Collecting, hoarding, and reassembling momentarily disrupt the consumer cycle, turning small acts into a lazy form of resistance. As Jean Baudrillard writes, “The most mundane object becomes a sign of rebellion when removed from its assigned function.” By repurposing discarded materials, McKenzie and Kronz reveal how domestic space is permeated by market forces. Each stitch, cut assemblage becomes an assertion of agency and reclaims control over objects designed for disposal, transforming the home into a space of creation rather than passive consumption. Their work engages with pop culture not merely as content but as a conceptual framework–understanding that the popular operates as both the machinery of consumerism and a potential site for intervention. The exhibition does not offer resolution but exposes domestic space as a site of quiet defiance, where objects are not only collected but questioned, where resistance is stitched, constructed, and made tangible in the quiet act of creation.

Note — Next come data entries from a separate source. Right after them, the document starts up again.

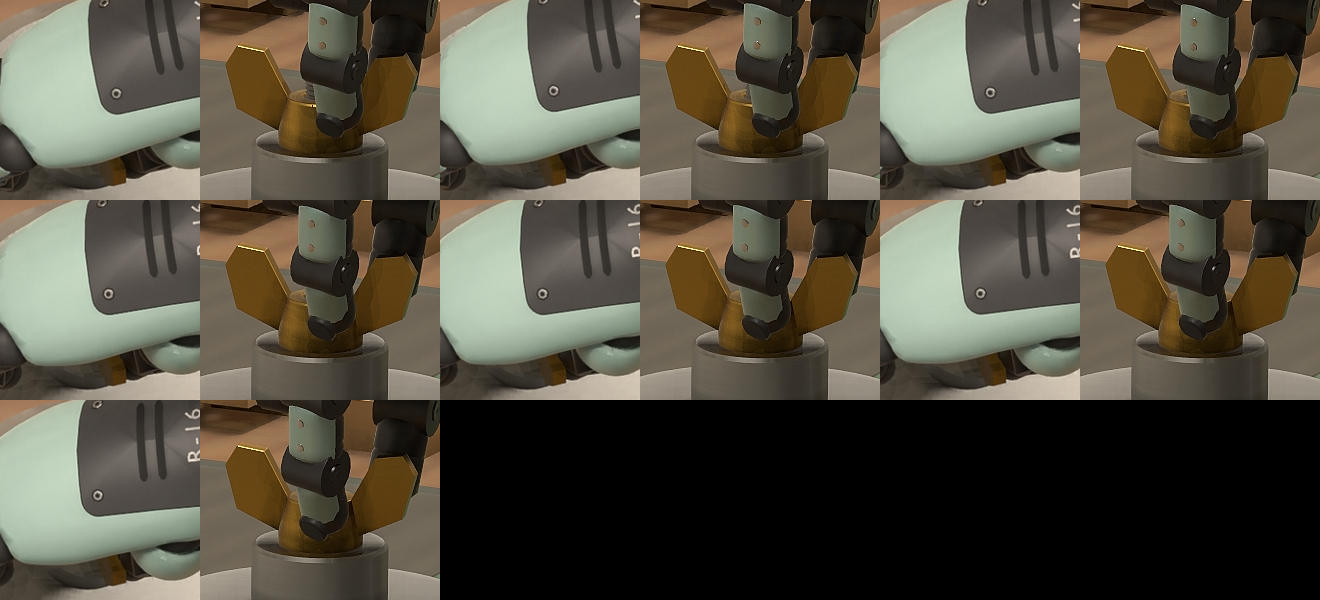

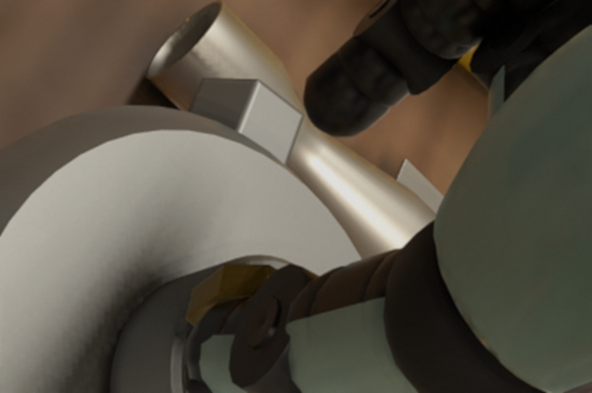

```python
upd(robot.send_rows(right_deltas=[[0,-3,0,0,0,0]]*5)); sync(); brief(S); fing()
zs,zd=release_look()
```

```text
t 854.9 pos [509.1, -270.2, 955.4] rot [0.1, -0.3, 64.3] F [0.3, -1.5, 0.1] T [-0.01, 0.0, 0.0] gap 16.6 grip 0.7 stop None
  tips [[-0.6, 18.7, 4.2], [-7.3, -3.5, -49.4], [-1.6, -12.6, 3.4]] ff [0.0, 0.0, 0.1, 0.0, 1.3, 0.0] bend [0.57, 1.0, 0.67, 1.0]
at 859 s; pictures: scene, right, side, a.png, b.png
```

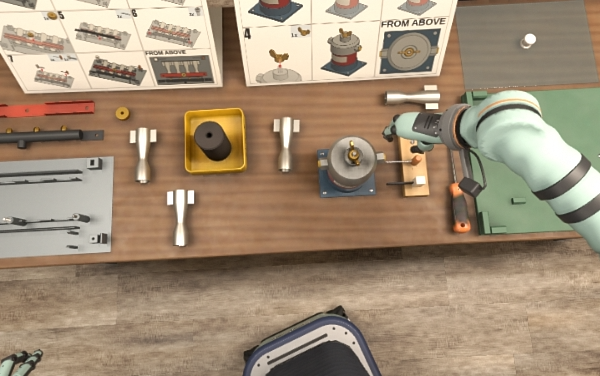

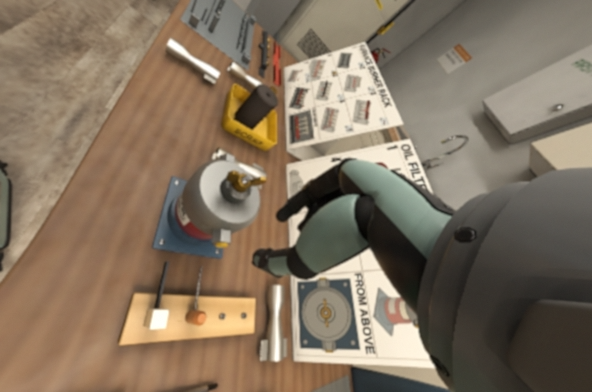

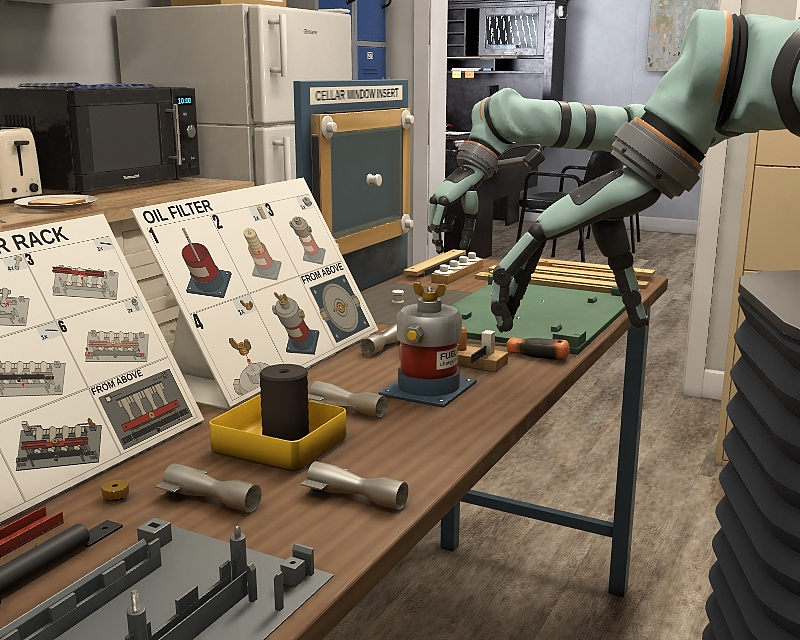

Stuart McKenzie, We Can Do A Little Bit of Good, 2020, Plastic carrier bag, envelope, brown paper and thread, 45.5 x 88 cm, 17 7/8 x 34 5/8 inches

"The Old Grey Liver Test", curated by Galerina.

​​Brad Kronz (b. 1986, San Diego, CA) is an American contemporary artist based in New York City recognized for his multidisciplinary approach, encompassing sculpture, collage, drawing, and video. Recent solo exhibitions include Gaylord Fine Arts, Los Angeles (2024); Gandt, New York (2024); Kunsthalle Friart, Fribourg, CH (2023); Lars Friedrich, Berlin, DE (2021).

Stuart McKenzie (b. 1965, London, UK) is an artist, illustrator, poet and musician. His work explores the performance of self through materiality, manifested through painting, poetry, performance and objects. McKenzie has exhibited at TG Gallery Nottingham, MIART Milan, Umwelt Mode Basel,Dinner Party Gallery Blackwing Studios London and Wc29ha. He is widely published as a poet and featured in the Laudanum Chapbook Anthology series Volume 1. He was a founding member of the band Wild Daughter who were active between 2014 – 2021. A poetry collection is forthcoming with Joan Publishing Autumn ‘25.

Maria Blok is a writer based in London.